Insidious Irony and Thematic Disintegration in the "Tarantella" from John Corigliano's Symphony No. 1

Cara Stroud, Florida State University

The finale to Corigliano's Gazebo Dances, a boisterous tarantella, at first seems an unlikely choice for a symphonic theme in a movement that depicts the tragic loss of a friend to AIDS. The tarantella quotation in the second movement of Corigliano's Symphony No. 1, with its bouncy leaps, rambunctious dance rhythms, and its tonal emphasis on C major, contrasts sharply with the somber and expressive mood established in the first movement of the symphony. Ultimately, the tarantella theme is torn apart -- destroyed by musical disruptions that gradually distort and remove original features of the theme. In an ironic narrative archetype, features can retrospectively take on the role of incipient, or emergent, transgressions, especially if they act in a way to tear apart the order established at the beginning of the work. I systematically explore how multiple layers of irony enact to play out an ironic narrative in the "Tarantella" movement, which, in turn, points to multiple layers of musical irony active in the piece and to tragic cultural ironies in society's response to AIDS.

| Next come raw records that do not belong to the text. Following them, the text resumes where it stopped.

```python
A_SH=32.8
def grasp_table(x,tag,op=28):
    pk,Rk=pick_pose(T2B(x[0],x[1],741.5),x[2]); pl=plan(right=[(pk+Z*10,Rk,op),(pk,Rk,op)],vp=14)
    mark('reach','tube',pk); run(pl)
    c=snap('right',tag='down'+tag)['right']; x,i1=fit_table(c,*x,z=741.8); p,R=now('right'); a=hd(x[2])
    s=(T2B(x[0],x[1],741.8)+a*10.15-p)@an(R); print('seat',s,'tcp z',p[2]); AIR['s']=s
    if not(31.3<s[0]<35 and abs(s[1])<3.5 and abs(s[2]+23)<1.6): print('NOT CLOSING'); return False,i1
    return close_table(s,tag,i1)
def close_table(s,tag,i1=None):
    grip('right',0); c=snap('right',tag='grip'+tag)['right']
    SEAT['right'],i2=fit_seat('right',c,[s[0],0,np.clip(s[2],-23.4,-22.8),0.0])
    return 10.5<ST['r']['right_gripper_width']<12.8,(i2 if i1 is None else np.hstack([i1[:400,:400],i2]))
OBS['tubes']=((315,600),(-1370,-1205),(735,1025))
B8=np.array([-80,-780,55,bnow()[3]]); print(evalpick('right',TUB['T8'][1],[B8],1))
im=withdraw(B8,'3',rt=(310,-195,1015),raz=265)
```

In this ironic landscape, the pastoral becomes the grotesque, a dance spins out of control, and the solid foundation of a diatonic pitch center crumbles in the face of atonal uncertainty. The ironic narrative archetype is only one layer to be uncovered in a story that draws together ironies at different interpretive levels, from the intra-musical archetype to the extra-musical biographical and cultural context.